Well, now you’ve done it, MiGreenThumb (Z5b S.Michigan/Sunset 41) Elevation: 1,029 feet -- started talking about water around a Californian!
As a 6th generation Northern Californian who has been around a while, I can assure you that availability of fresh water here has always been dicey, even many decades back when there was only a small fraction of the current population and even in places, like my family's homesteaded ranches in Mendocino County, where there were hardly any people (and still aren't). There's an old saying, "Whiskey is for drinking, water is for fighting" and there's no truer statement about water in California than that, whether 100 years ago or today. Because there is no rain (and I mean zero) between April and maybe mid-October or even later (not until December/January some years), except for occasional summer thunderstorms in the Sierras, access to a year-round supply of water here has always been critical, much contested, and governed by water rights laws that date back to 1850, when California first became a state (surface waters, at least – underground sources via wells have only recently come under some regulation). The infrastructure and laws around surface water appropriation and rights in California are complex, arcane, steeped in custom and history, and aren't even well-understood by most current Californians (the great majority of whom were born elsewhere) much less folks living outside of California.

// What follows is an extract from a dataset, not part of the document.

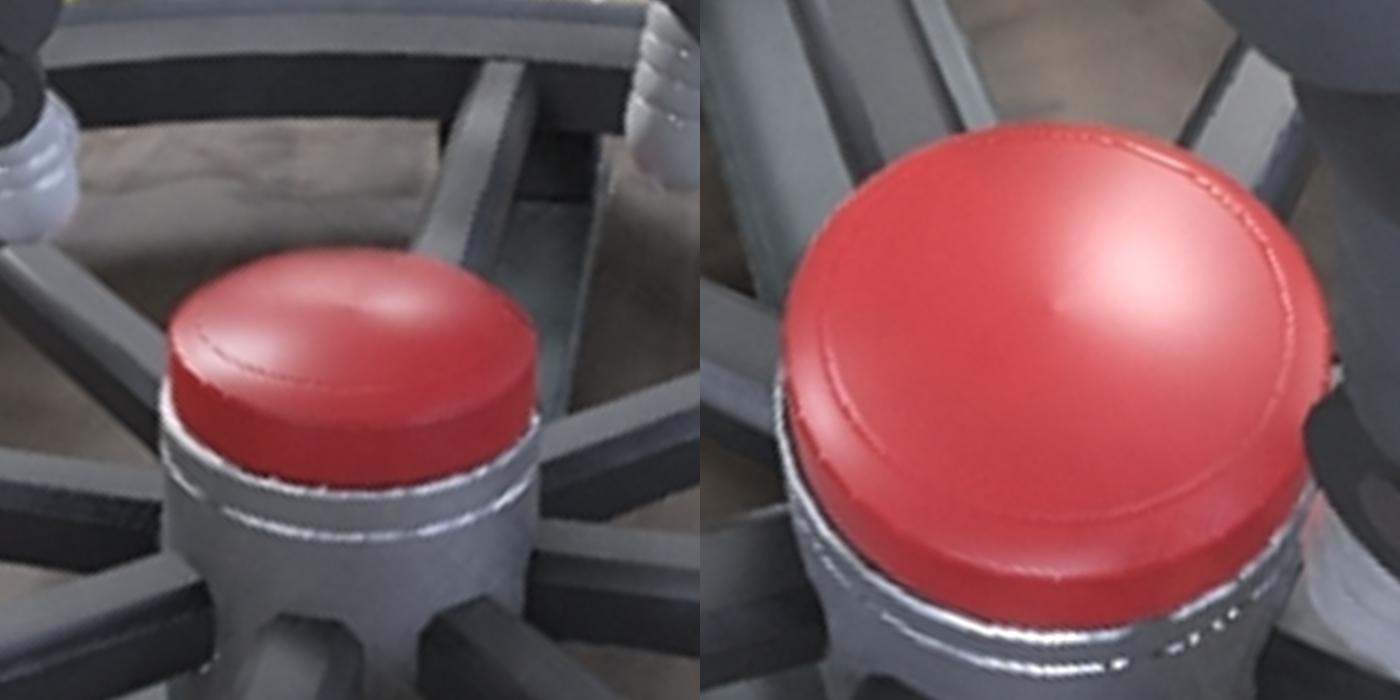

Surface water can’t be stored or used by anyone in California unless they hold the specific right to that water – be they municipalities, individual land owners, agricultural irrigation districts, whoever. Rights that allow beneficial use of such can be bought and sold, but nobody can own water itself. There are also differing priorities among established rights for surface water; rights originating prior to 1914, for example, tend to have highest priority and get first use of a given source, while later rights with successively lesser priorities get what's left, which is likely to be nothing in drought years.

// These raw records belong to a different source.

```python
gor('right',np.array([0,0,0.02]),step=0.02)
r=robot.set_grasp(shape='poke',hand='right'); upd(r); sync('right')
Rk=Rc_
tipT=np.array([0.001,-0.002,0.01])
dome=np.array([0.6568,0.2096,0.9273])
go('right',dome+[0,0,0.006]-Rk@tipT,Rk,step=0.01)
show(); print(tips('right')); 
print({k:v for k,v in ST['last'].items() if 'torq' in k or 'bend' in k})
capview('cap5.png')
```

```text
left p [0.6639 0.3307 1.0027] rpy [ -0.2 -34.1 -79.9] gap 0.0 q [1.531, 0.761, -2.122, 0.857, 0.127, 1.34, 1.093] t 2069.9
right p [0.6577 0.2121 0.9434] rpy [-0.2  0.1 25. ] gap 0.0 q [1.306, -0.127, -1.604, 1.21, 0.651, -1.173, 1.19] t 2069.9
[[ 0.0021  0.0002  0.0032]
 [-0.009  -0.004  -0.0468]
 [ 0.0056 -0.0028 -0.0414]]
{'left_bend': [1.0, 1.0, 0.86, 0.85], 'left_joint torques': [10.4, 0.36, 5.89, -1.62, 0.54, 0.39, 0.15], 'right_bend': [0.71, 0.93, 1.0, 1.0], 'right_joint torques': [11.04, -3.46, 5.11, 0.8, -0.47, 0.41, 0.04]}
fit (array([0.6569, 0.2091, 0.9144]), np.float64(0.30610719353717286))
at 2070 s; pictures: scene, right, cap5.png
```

In the article you link, the author (who was born in Chicago, by the way) mentions only the State Water Project, which provides just part (about 12%) of California’s water supply. Overall, via dams and pumping, around 50% of all precipitation that falls in CA is captured, 75% of which falls in the northern half of the state, even though 80% is used in the southern half of the state, so massive amounts of water are transported south, mainly via canals. Roughly 80% of captured water goes to irrigation and other ag uses (at only a fraction of its actual cost, with taxpayers in general heavily subsidizing ag users) and no more than 15% of the total goes to municipal or residential use, where users pay around 10x more for the same water (an opportunity not lost on ag users, who can, and do, sell their cheap water rights at a premium to municipalities with shortages for handsome profits). Given that agriculture currently contributes only about 1 to 2% of the state’s total economic output, this situation is becoming a real head-scratcher and will likely change as the political influences of ag interests, once so dominant in the state, continue to wane. In any case, soils on land that is irrigated in arid climates eventually and inevitably become toxic and useless for farming due to salinization and saturation (remember the fate of ancient Mesopotamia and its Fertile Crescent?), something already starting to happen in California’s Central Valley, where an increasing amount of cropland is being permanently fallowed for these reasons.

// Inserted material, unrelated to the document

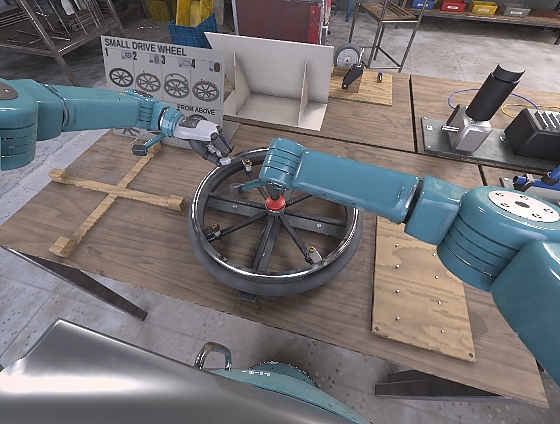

Bottom line is that water supply infrastructure in California does need to be updated, but the emphasis should first focus on re-allocating current supplies, as the amount being withheld and withdrawn from natural systems is already excessive, something that has been obvious to local ecologists, at least, for a long time. Because Jackie lives fairly distant from the infrastructure that serves ag users, though, her area does need to increase local storage or sources. No worries about Great Lakes water being shipped here, either – the cost and technology to move it over or around two major mountain ranges would be prohibitive – would likely be vastly more cost-effective to subsidize moving Californians back to there ;-).